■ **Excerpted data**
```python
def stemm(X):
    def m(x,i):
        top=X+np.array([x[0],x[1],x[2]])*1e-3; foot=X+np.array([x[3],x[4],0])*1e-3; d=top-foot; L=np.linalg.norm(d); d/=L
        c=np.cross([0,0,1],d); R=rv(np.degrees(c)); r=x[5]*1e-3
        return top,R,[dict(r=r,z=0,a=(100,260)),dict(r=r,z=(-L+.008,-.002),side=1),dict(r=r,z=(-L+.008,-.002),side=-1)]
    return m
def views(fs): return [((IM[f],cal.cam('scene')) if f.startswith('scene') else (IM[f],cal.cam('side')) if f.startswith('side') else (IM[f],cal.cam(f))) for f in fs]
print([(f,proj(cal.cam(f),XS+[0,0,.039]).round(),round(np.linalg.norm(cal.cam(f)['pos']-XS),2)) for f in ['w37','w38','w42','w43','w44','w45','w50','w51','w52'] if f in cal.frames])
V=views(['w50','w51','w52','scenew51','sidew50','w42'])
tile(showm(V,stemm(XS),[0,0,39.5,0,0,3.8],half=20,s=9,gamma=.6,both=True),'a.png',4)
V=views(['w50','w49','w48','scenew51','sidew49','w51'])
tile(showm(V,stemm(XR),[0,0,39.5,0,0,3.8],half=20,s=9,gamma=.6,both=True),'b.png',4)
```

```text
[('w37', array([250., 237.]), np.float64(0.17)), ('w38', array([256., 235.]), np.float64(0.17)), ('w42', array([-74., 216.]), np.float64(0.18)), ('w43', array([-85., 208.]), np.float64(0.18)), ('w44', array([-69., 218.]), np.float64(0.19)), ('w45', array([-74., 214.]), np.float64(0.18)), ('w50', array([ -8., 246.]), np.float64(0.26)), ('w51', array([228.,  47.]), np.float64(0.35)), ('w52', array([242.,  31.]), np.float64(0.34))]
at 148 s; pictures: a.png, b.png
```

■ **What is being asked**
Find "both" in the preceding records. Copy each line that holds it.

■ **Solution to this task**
tile(showm(V,stemm(XS),[0,0,39.5,0,0,3.8],half=20,s=9,gamma=.6,both=True),'a.png',4)
tile(showm(V,stemm(XR),[0,0,39.5,0,0,3.8],half=20,s=9,gamma=.6,both=True),'b.png',4)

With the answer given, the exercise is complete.